The woman was right. What if he was out there—trolling the streets in a dark car, some splintered soul mate to Arthur Danse who was of him yet not him, searching out the vulnerable under the winter moon.
He pulled up the sheet.
She was right. In the long run Danse didn't matter. Danse was legion. It was what they had inherited even in this quiet town, and it would never pay to close the books on that, not for a moment.
He led her quietly from the room and closed the door and listened to the tired weight of their footsteps on the concrete floor and imagined all the bodies settling cold into their frozen beds behind him and thought of how many would follow.
Epilogue
Safety
The reporter studied the face of the woman in front of her and contrasted that with the photos she'd seen and the news footage covering the woman's arrest and trial. She knew that Lydia Danse was just two years older than she was but she looked older by nearly a decade. She had put on weight. She was still quite an attractive woman in the reporter's estimation, but the eyes looked puffy from lack of sleep, the mouth more pinched than in the photos.

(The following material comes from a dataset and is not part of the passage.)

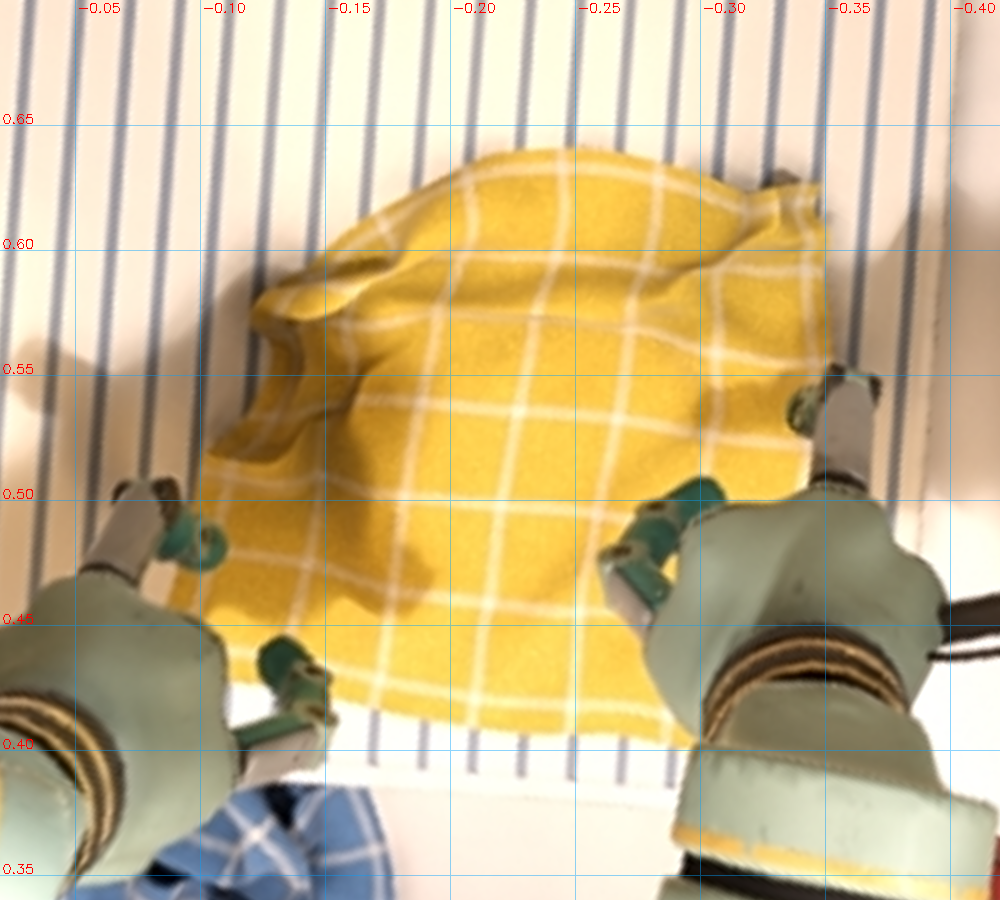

The reporter, who had no children of her own but who had talked on the telephone with Andrea Stone at DCYS and the woman's own lawyer and who had listened to her firsthand story for almost an hour now, could fully understand the change.
Over a year later it was still clearly difficult for her to talk about the killings and what had happened to her son. Knowing most of the details of the case beforehand the reporter thought she had guts even to agree to the interview. When he heard what Lydia had to say, she amended the word guts to courage.